Подошел к бармену, просто спросил – есть ли жилье на сдачу за наличные и сразу. Оно, конечно же, было.
Ночь я встретил на кровати в каком-то кондоминиуме… я лежал, смотрел в неотремонтированный потолок, слушал звуки разборки соседей (орали на русском) и мрачно думал.
Что не так? Что не так со всеми нами, почему мы так сильно от всех отличаемся? И почему мы ненавидим себя больше, чем кто-то другой.

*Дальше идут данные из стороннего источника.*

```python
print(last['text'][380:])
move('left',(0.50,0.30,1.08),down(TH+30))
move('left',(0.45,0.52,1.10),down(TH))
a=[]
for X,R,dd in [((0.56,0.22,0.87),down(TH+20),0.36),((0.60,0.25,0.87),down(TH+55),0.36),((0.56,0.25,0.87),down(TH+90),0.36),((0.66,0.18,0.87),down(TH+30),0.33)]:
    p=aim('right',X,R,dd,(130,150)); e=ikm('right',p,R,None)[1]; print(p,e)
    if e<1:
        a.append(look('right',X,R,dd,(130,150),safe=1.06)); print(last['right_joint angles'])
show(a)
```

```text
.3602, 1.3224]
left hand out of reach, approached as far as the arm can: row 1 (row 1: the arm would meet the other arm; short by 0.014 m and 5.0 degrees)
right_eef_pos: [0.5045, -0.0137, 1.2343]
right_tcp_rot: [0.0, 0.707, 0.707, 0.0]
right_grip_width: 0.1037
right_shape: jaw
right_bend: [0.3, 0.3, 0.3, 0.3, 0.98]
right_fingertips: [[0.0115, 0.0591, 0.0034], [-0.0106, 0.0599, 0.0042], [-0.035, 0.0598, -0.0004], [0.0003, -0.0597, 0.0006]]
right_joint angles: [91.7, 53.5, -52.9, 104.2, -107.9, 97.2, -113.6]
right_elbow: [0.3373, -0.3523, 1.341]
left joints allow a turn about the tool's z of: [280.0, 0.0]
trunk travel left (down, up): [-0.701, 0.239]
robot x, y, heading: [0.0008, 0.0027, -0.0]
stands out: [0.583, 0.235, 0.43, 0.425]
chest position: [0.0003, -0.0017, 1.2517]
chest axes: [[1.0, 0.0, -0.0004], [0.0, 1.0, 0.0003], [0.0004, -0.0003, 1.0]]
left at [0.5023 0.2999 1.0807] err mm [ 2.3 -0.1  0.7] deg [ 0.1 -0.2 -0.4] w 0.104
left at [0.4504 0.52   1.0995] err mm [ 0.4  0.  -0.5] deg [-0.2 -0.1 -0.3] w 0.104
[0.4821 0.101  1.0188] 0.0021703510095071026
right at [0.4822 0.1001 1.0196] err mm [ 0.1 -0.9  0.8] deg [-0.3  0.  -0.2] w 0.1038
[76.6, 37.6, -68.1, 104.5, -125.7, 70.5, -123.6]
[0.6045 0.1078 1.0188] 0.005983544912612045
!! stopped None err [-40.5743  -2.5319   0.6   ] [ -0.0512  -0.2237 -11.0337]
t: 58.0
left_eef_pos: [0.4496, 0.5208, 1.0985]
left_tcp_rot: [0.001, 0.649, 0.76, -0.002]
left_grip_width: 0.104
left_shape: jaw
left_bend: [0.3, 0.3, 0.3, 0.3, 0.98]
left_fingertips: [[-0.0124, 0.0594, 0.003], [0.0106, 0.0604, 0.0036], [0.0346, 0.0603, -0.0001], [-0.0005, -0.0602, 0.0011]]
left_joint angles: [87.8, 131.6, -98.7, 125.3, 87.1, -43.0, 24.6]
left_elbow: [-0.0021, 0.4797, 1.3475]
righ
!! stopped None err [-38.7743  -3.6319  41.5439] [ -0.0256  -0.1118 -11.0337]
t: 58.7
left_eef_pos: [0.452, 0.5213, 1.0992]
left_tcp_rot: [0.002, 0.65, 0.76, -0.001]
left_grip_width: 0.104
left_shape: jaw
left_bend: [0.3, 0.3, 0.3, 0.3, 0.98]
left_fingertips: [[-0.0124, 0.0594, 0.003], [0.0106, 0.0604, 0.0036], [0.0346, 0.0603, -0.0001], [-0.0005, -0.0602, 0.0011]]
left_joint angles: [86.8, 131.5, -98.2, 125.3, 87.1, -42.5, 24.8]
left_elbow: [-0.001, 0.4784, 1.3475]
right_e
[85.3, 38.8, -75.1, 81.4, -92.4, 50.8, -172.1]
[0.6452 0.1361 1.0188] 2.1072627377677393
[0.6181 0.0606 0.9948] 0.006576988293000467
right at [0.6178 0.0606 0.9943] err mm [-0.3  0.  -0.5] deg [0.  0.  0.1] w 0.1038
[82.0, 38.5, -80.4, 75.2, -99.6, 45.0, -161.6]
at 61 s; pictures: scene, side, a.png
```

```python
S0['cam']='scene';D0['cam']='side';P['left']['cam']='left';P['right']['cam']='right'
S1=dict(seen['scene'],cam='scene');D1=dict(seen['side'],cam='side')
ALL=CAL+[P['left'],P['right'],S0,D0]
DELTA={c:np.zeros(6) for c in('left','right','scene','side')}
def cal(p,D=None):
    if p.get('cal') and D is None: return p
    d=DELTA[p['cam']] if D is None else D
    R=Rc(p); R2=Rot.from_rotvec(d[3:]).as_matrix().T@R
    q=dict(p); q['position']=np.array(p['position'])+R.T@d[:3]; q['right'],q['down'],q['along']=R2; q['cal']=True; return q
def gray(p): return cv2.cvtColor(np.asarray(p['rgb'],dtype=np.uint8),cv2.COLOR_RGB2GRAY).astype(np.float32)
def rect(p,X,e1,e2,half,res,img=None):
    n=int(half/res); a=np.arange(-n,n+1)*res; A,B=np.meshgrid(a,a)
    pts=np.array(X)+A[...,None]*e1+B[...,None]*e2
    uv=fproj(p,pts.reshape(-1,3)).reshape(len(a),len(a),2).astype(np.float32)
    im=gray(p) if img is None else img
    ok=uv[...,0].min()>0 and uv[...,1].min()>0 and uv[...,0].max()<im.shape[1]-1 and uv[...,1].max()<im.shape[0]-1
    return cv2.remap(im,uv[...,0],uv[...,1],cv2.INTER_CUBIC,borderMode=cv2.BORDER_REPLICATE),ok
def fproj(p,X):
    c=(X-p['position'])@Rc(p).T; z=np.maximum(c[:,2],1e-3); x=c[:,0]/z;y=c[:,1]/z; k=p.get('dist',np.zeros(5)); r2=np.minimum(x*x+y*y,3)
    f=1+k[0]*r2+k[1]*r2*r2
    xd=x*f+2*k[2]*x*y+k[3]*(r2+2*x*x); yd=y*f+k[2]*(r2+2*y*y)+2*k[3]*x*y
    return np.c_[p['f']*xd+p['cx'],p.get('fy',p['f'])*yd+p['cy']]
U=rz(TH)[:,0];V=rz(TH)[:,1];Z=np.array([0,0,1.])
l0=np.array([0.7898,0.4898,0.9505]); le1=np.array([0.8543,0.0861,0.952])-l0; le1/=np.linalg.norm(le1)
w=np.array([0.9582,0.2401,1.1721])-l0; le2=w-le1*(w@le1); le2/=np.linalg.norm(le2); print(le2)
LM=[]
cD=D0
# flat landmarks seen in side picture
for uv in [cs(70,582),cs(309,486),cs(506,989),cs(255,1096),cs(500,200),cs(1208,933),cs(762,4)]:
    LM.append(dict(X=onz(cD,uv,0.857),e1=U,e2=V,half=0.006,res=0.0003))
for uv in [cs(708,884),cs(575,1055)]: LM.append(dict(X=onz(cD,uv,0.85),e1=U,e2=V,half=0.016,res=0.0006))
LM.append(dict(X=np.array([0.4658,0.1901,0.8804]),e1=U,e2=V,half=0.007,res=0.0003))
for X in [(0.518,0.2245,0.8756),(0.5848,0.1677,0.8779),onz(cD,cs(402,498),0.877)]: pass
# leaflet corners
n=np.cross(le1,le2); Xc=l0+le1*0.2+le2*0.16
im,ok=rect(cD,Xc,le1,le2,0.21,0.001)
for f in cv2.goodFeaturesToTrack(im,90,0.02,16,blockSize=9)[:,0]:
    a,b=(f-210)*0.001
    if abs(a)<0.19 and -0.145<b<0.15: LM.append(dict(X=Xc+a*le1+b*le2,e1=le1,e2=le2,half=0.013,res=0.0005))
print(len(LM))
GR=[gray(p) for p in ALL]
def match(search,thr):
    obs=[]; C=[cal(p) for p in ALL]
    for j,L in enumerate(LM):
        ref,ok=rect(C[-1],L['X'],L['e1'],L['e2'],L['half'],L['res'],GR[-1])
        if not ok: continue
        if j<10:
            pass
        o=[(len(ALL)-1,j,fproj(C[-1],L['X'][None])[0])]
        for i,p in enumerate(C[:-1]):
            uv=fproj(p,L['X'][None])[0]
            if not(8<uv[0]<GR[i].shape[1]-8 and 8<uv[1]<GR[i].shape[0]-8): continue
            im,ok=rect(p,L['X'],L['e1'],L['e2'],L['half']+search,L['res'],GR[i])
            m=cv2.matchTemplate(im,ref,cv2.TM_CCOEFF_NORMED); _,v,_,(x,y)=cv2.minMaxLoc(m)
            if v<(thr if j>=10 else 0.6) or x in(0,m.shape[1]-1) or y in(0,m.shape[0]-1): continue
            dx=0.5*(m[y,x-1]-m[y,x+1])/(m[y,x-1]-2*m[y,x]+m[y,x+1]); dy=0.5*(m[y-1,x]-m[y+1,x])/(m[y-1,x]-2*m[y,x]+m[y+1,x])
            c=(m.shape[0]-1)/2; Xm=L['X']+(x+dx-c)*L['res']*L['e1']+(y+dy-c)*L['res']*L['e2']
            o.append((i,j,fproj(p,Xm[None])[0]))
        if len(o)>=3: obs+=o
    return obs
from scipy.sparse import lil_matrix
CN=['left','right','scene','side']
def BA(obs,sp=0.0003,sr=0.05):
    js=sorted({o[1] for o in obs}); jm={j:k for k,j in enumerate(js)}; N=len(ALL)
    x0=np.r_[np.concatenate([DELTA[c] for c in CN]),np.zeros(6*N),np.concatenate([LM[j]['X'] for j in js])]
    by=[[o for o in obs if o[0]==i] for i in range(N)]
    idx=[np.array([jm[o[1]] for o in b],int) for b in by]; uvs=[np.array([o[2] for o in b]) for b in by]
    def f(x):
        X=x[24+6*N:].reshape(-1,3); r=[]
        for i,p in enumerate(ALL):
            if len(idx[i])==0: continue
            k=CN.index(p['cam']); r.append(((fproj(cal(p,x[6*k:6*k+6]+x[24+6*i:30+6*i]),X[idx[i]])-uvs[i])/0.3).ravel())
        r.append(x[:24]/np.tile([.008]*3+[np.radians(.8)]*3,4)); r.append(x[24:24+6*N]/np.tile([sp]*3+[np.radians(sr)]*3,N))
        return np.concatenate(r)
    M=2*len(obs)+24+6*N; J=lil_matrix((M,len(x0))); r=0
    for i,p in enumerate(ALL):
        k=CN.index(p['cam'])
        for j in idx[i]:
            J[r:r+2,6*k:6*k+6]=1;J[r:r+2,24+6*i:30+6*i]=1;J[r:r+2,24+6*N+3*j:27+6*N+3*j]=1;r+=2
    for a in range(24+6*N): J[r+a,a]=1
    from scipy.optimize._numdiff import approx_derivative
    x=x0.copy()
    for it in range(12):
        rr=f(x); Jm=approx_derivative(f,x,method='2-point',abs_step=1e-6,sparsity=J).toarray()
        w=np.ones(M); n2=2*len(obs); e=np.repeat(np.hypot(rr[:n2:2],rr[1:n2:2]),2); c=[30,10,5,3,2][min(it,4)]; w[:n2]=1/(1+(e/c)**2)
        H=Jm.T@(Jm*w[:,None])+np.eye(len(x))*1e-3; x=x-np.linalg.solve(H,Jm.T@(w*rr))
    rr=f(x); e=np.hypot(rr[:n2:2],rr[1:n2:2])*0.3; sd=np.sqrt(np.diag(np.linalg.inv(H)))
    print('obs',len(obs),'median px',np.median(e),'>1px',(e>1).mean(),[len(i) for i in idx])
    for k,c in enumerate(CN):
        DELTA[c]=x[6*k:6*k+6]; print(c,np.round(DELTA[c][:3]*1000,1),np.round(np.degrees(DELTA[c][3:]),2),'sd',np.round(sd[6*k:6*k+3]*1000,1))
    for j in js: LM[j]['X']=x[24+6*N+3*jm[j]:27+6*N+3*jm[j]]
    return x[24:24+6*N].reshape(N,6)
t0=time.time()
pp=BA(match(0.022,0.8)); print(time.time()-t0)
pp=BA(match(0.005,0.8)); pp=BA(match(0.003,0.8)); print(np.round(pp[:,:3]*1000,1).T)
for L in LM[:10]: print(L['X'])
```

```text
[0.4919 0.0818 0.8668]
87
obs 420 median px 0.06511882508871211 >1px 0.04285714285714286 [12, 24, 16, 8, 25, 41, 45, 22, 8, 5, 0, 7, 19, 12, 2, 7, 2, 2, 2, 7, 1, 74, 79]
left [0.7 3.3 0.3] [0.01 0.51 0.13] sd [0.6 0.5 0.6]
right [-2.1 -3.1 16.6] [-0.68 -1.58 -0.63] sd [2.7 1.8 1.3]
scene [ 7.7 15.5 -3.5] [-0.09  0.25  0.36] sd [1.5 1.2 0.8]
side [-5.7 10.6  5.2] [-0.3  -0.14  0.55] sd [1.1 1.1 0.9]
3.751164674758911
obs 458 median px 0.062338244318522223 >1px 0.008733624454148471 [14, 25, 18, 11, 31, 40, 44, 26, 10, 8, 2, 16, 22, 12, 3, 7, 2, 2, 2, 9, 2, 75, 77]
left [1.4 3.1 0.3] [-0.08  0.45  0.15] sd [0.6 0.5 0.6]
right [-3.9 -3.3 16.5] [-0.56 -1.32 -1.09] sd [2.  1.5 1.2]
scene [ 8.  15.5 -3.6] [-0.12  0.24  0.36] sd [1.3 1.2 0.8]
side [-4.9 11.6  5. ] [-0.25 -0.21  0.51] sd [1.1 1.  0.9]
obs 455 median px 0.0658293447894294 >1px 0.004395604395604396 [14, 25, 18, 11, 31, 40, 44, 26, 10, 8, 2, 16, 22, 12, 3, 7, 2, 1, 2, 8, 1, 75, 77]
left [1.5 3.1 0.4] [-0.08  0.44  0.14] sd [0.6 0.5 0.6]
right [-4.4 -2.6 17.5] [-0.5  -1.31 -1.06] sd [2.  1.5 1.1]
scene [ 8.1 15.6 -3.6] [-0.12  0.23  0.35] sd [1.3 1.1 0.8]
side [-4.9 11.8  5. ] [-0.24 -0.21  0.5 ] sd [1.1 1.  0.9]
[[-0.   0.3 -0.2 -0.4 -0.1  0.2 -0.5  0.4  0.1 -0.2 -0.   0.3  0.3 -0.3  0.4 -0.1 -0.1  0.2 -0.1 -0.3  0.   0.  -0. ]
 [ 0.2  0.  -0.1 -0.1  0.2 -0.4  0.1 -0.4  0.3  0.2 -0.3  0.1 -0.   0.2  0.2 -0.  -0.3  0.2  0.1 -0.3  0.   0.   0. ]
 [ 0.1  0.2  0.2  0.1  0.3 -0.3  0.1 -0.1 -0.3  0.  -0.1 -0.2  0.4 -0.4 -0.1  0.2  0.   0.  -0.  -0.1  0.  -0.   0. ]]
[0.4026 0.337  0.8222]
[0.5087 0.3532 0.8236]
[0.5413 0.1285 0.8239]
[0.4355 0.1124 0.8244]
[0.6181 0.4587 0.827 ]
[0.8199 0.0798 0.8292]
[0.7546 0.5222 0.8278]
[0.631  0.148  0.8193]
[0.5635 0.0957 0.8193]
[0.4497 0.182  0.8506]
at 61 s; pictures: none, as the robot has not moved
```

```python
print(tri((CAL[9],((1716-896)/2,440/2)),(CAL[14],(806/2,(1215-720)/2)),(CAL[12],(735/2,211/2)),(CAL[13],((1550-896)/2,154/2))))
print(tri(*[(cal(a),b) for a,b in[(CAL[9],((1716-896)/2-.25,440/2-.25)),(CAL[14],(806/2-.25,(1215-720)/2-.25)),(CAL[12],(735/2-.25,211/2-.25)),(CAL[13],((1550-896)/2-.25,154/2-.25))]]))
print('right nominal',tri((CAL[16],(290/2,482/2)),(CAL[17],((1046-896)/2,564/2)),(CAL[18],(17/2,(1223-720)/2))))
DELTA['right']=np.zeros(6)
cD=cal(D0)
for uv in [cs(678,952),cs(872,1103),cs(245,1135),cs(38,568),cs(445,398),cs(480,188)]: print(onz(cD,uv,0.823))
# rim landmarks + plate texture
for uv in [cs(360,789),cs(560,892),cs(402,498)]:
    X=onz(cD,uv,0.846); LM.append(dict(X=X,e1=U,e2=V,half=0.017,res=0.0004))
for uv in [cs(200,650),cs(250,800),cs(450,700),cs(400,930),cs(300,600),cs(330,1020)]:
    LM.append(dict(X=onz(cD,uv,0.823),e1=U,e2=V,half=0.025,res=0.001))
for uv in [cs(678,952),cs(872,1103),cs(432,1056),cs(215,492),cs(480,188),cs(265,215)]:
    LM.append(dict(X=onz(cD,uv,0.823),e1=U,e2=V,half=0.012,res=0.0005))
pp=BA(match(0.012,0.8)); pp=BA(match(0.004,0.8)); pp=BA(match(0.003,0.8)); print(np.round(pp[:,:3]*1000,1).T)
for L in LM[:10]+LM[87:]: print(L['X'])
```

Почему русское здесь – это закрытые магазины и раздолбанные кондоминиумы, от которых сразу хочется бежать? Почему нет ни одного русского во власти в США? Почему армяне в этом на порядок успешнее нас – их лобби входит в десятку сильнейших. Почему русские так ничего и не смогли дать этому городу, почему наша культура не стала частью культуры Нью-Йорка? Почему мы не смогли занять в жизни этого города такое же место, как ирландцы, к примеру? Чей День святого Патрика празднует Нью-Йорк как городской праздник?
Ведь что-то не так. Что-то очень не так с нами. Мы вымираем? Да нет, не похоже – судя по той истерике, которую сейчас развязали в США по поводу продвижения России, мы идем вперед. Но в чем же тогда дело?